“What became o’ the man that treated her so, did you ever hear?” asked Mrs. Fosdick. “I know he lived up to Massachusetts for a while. Somebody who came from the same place told me that he was in trade there an’ doin’ very well, but that was years ago.”
“I never heard anything more than that; he went to the war in one o’ the early rigiments. No, I never heard any more of him,” answered Mrs. Todd. “Joanna was another sort of person, and perhaps he showed good judgment in marryin’ somebody else, if only he’d behaved straightforward and manly. He was a shifty-eyed, coaxin’ sort of man, that got what he wanted out o’ folks, an’ only gave when he wanted to buy, made friends easy and lost ’em without knowin’ the difference. She’d had a piece o’ work tryin’ to make him walk accordin’ to her right ideas, but she’d have had too much variety ever to fall into a melancholy. Some is meant to be the Joannas in this world, an’ ’twas her poor lot.”
XV.
ON SHELL-HEAP ISLAND.
Some time after Mrs. Fosdick’s visit was over and we had returned to our former quietness, I was out sailing alone with Captain Bowden in his large boat. We were taking the crooked northeasterly channel seaward, and were well out from shore while it was still early in the afternoon. I found myself presently among some unfamiliar islands, and suddenly remembered the story of poor Joanna. There is something in the fact of a hermitage that cannot fail to touch the imagination; the recluses are a sad kindred, but they are never commonplace. Mrs. Todd had truly said that Joanna was like one of the saints in the desert; the loneliness of sorrow will forever keep alive their sad succession.
“Where is Shell-heap Island!” I asked eagerly.
“You see Shell-heap now, layin’ ’way out beyond Black Island there,” answered the captain, pointing with outstretched arm as he stood, and holding the rudder with his knee.
“I should like very much to go there,” said I, and the captain, without comment, changed his course a little more to the eastward and let the reef out of his mainsail.
“I don’t know’s we can make an easy landin’ for ye,” he remarked doubtfully. “May get your feet wet; bad place to land. Trouble is I ought to have brought a tagboat; but they clutch on to the water so, an’ I do love to sail free. This gre’t boat gets easy bothered with anything trailin’. ’Tain’t breakin’ much on the meetin’-house ledges; guess I can fetch in to Shell-heap.”

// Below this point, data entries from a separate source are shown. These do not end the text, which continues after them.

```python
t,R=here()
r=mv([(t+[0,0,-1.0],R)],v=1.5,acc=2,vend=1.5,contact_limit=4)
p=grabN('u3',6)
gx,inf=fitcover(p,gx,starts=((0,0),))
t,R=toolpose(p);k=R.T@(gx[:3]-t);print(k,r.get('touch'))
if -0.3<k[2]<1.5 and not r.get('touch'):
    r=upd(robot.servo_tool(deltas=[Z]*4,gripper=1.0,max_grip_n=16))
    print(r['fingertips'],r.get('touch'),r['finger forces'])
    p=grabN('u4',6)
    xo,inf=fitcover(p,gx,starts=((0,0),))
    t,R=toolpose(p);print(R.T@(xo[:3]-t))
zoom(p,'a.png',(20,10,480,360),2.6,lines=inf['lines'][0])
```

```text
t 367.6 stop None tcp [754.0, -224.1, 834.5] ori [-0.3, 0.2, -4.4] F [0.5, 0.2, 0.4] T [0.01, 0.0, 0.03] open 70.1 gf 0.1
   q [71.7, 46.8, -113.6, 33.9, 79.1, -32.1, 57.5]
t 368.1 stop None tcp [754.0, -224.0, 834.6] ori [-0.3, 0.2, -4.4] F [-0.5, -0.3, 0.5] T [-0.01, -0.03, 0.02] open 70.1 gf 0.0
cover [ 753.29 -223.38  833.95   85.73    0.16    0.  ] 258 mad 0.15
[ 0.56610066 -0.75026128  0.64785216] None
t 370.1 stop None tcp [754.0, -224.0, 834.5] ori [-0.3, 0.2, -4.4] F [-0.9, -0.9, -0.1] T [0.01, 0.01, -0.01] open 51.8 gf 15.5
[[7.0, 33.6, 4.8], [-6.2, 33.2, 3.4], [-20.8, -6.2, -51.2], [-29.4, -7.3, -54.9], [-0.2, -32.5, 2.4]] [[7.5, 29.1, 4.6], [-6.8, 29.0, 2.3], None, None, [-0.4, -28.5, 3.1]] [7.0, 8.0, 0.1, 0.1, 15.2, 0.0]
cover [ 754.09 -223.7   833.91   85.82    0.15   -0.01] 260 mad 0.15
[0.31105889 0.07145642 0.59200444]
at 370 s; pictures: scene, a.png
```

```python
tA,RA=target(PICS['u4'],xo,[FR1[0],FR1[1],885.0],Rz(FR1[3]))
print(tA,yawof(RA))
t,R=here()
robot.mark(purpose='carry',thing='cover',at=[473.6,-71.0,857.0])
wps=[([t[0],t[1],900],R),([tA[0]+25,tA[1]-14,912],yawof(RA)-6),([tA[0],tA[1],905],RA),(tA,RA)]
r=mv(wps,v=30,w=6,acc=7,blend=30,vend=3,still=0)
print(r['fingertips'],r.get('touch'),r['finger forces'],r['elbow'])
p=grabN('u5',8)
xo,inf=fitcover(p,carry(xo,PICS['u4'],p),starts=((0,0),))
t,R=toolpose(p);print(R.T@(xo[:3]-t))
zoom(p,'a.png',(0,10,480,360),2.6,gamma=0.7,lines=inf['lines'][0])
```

“How long is it since Miss Joanna Todd died?” I asked, partly by way of explanation.
“Twenty-two years come September,” answered the captain, after reflection. “She died the same year my oldest boy was born, an’ the town house was burnt over to the Port. I didn’t know but you merely wanted to hunt for some o’ them Indian relics. Long’s you want to see where Joanna lived—No, ’tain’t breakin’ over the ledges; we’ll manage to fetch across the shoals somehow, ’tis such a distance to go ’way round, and tide’s a-risin’,” he ended hopefully, and we sailed steadily on, the captain speechless with intent watching of a difficult course, until the small island with its low whitish promontory lay in full view before us under the bright afternoon sun.